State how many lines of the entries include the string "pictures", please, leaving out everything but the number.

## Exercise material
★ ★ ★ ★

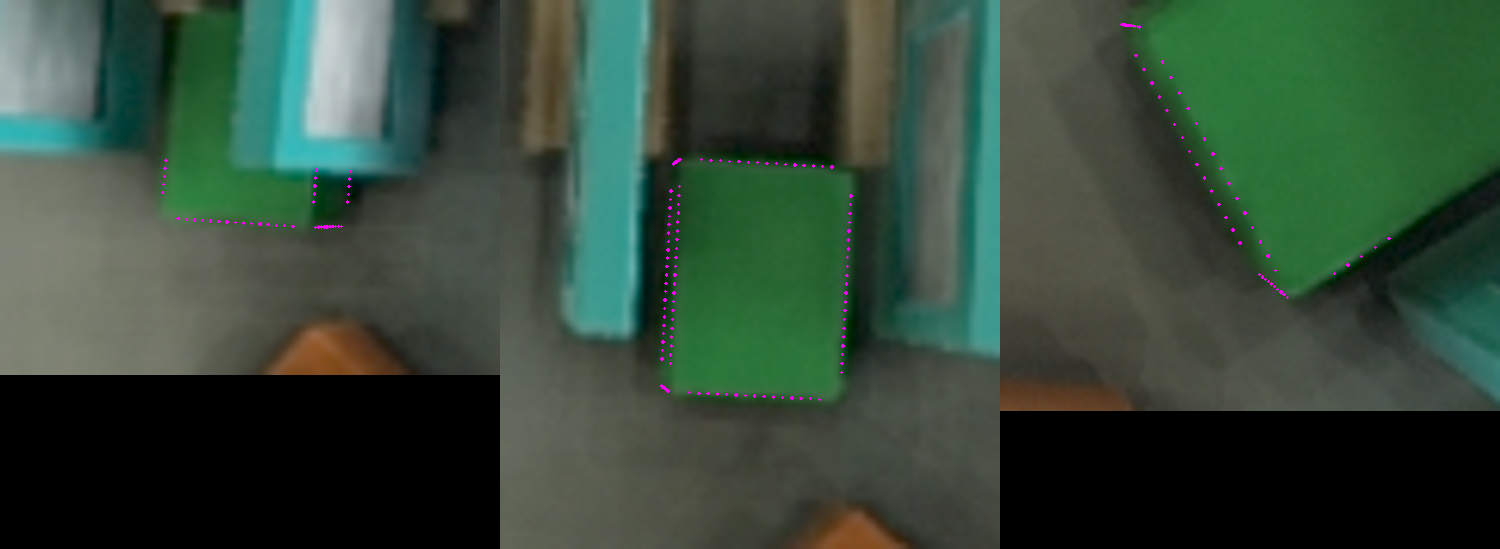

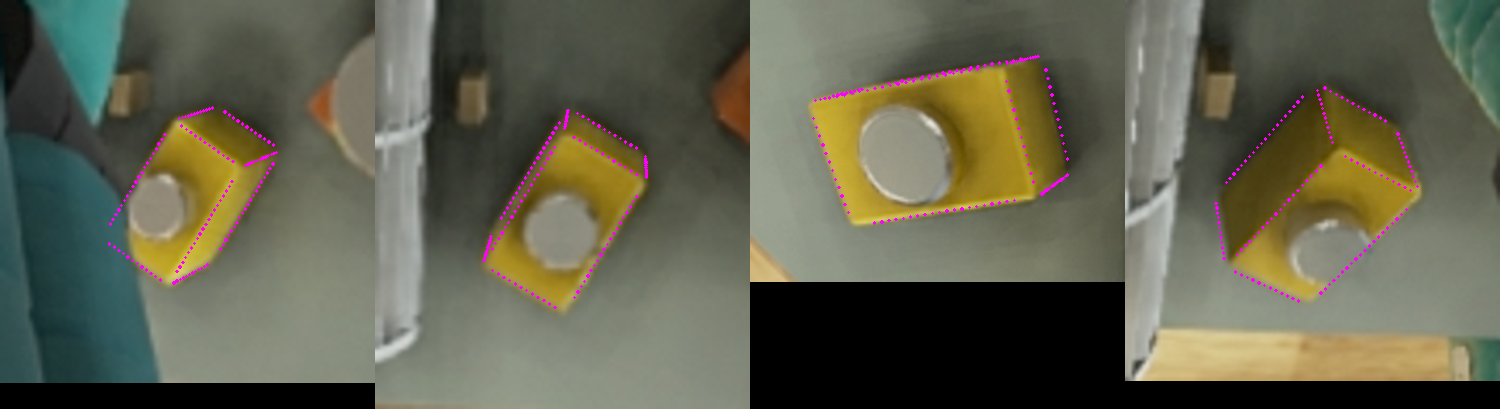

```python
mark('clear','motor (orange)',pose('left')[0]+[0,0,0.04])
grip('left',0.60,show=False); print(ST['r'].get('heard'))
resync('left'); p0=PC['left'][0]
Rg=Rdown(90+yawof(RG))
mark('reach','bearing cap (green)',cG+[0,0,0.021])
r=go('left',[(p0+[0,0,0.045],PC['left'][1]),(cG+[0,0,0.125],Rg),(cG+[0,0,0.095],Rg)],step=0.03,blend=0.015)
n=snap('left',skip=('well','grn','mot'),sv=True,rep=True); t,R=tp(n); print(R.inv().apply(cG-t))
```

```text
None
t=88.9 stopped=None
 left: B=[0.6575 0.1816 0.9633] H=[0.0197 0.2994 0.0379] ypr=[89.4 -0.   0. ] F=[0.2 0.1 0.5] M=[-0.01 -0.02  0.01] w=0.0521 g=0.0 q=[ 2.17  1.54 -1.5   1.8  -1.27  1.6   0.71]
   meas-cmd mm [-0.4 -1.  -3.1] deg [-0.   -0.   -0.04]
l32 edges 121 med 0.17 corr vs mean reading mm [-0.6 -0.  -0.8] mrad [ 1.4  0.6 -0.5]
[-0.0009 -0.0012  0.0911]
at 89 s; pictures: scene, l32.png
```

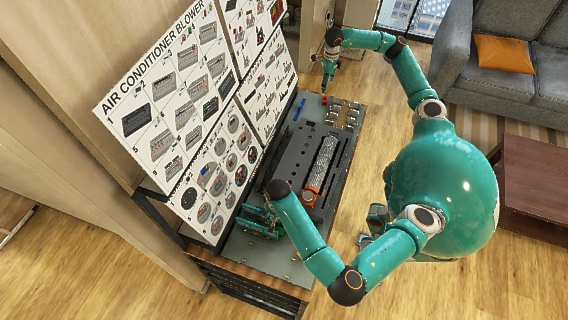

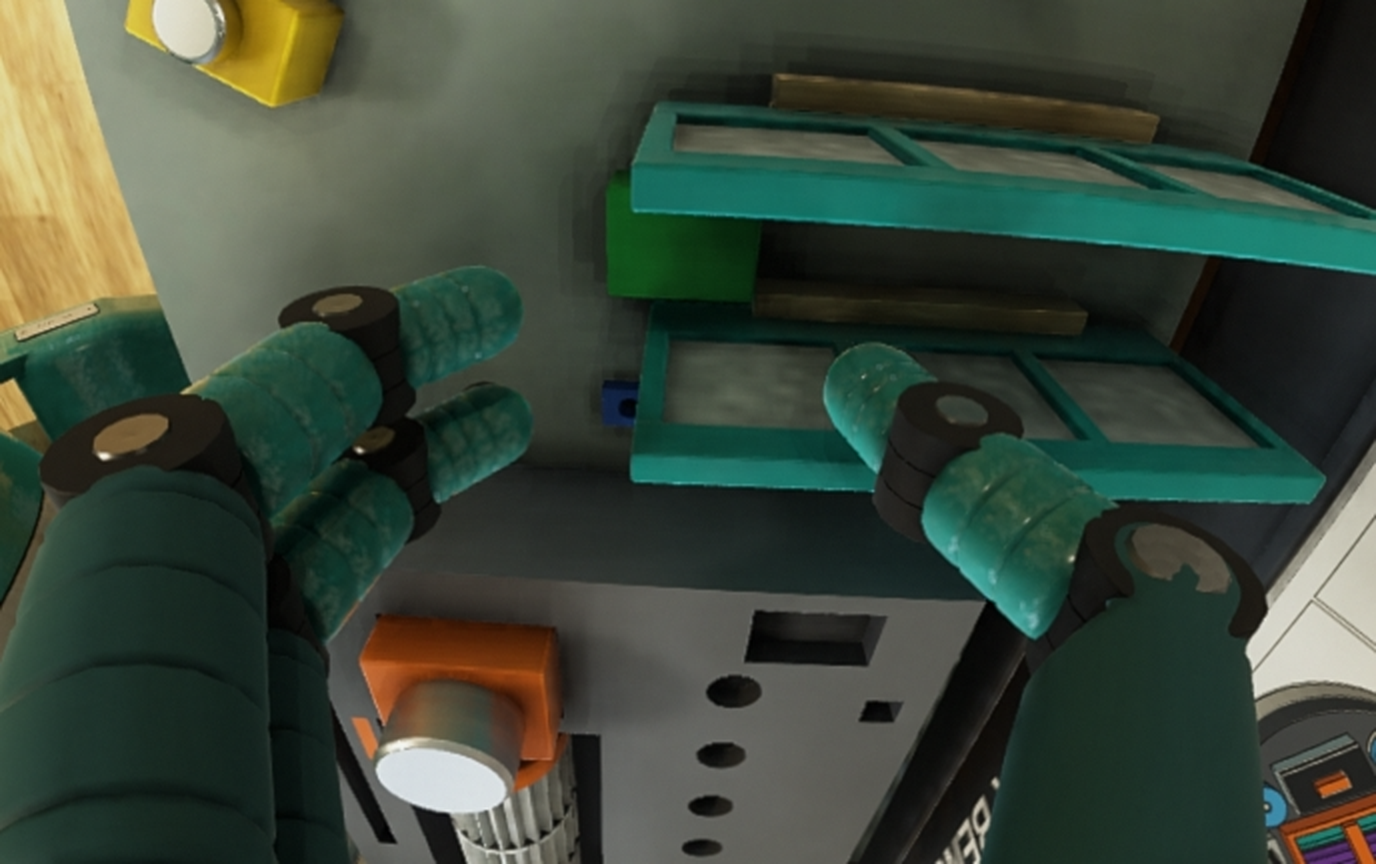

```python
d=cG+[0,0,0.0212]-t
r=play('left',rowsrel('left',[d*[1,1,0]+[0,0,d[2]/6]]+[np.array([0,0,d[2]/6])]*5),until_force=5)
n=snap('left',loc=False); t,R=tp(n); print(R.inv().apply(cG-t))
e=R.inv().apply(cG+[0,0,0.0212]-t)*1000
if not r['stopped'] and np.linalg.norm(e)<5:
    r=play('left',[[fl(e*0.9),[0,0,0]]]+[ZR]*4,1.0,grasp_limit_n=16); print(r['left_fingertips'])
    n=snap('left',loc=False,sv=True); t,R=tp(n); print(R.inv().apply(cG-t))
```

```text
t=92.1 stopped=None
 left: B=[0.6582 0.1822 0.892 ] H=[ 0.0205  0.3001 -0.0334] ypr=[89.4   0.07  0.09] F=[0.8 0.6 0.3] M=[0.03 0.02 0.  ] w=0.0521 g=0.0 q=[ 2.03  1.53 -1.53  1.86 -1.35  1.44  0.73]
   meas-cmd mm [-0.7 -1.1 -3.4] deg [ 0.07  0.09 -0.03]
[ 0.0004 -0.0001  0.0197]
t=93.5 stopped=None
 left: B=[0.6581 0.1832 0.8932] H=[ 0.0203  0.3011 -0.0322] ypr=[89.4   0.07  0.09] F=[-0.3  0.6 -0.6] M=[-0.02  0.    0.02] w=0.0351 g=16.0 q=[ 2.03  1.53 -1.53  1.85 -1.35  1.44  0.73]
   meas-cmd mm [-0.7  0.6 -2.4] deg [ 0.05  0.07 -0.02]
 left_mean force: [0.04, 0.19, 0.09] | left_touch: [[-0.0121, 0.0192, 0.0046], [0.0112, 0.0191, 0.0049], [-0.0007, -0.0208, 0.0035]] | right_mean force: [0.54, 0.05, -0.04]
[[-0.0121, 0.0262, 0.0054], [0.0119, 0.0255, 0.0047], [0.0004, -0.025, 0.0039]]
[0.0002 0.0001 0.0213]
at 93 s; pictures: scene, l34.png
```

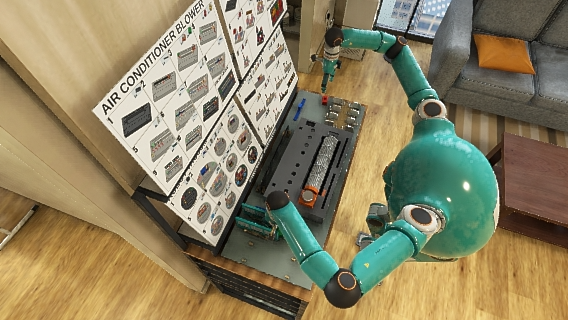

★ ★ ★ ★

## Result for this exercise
2